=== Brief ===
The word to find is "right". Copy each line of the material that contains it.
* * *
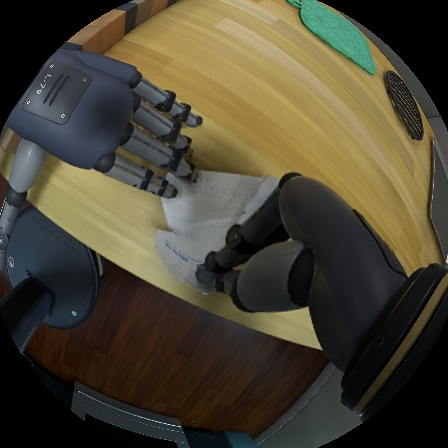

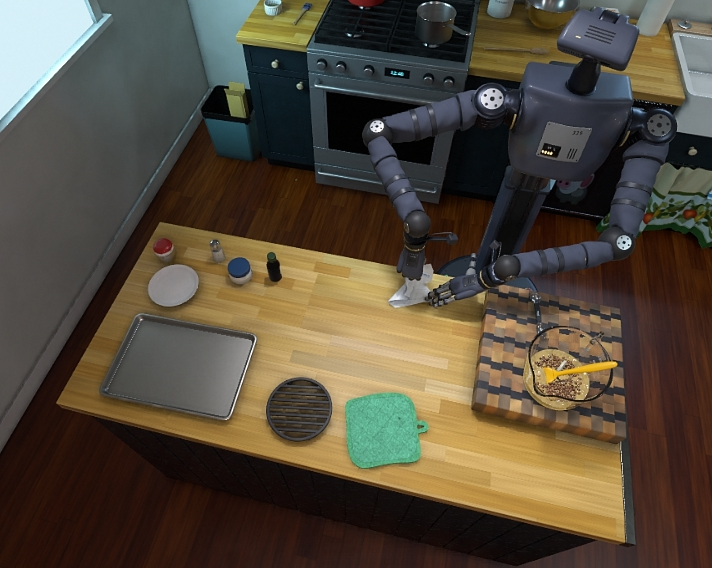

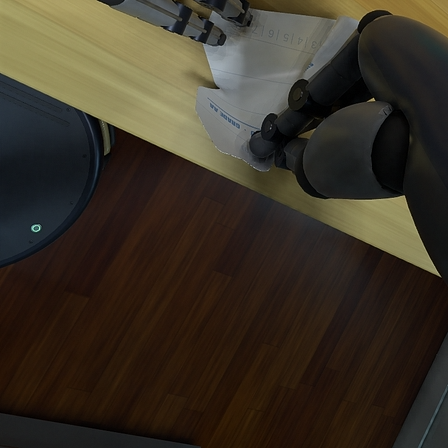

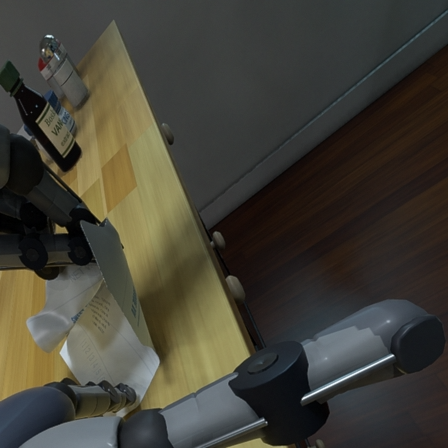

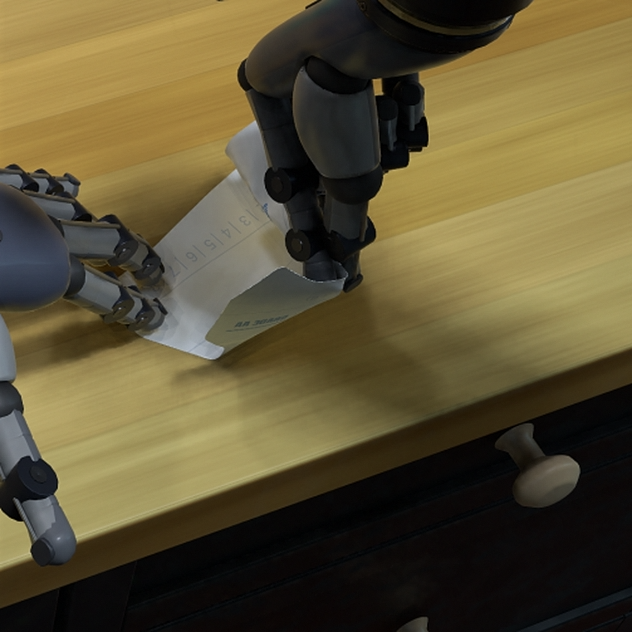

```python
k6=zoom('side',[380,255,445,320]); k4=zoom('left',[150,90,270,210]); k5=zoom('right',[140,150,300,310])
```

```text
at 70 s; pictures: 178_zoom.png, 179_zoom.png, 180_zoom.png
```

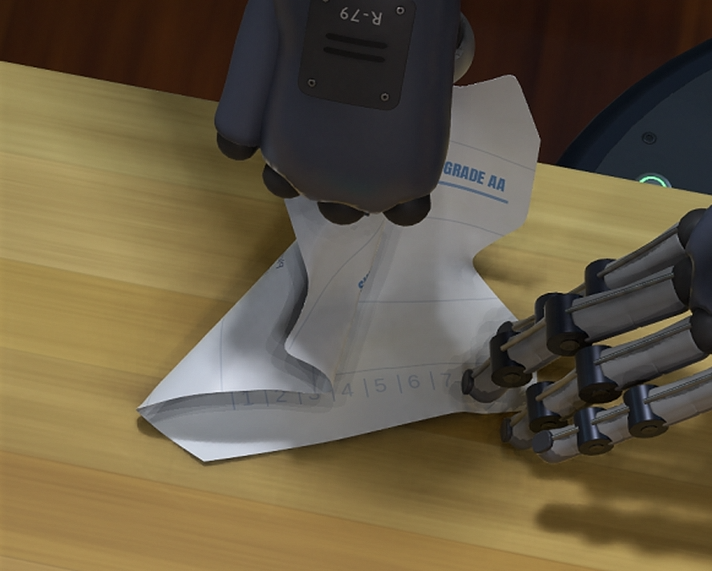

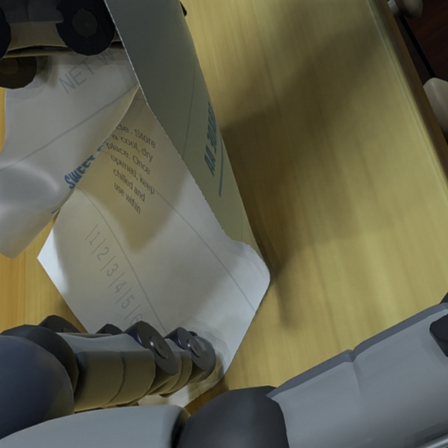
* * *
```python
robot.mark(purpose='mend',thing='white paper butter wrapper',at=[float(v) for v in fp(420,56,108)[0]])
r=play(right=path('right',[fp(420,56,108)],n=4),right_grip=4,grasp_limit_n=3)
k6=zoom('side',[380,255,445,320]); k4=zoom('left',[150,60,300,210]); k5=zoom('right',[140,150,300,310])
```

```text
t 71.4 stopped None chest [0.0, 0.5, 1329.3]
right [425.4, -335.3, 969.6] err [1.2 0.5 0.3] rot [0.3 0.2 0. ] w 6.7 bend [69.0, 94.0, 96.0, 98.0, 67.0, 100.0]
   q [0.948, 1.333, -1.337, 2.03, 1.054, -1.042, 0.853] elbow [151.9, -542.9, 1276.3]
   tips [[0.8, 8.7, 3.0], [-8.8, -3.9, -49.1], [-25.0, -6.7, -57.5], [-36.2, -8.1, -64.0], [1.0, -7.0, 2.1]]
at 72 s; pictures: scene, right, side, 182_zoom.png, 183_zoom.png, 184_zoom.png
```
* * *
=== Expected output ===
k6=zoom('side',[380,255,445,320]); k4=zoom('left',[150,90,270,210]); k5=zoom('right',[140,150,300,310])
r=play(right=path('right',[fp(420,56,108)],n=4),right_grip=4,grasp_limit_n=3)
k6=zoom('side',[380,255,445,320]); k4=zoom('left',[150,60,300,210]); k5=zoom('right',[140,150,300,310])
right [425.4, -335.3, 969.6] err [1.2 0.5 0.3] rot [0.3 0.2 0. ] w 6.7 bend [69.0, 94.0, 96.0, 98.0, 67.0, 100.0]
at 72 s; pictures: scene, right, side, 182_zoom.png, 183_zoom.png, 184_zoom.png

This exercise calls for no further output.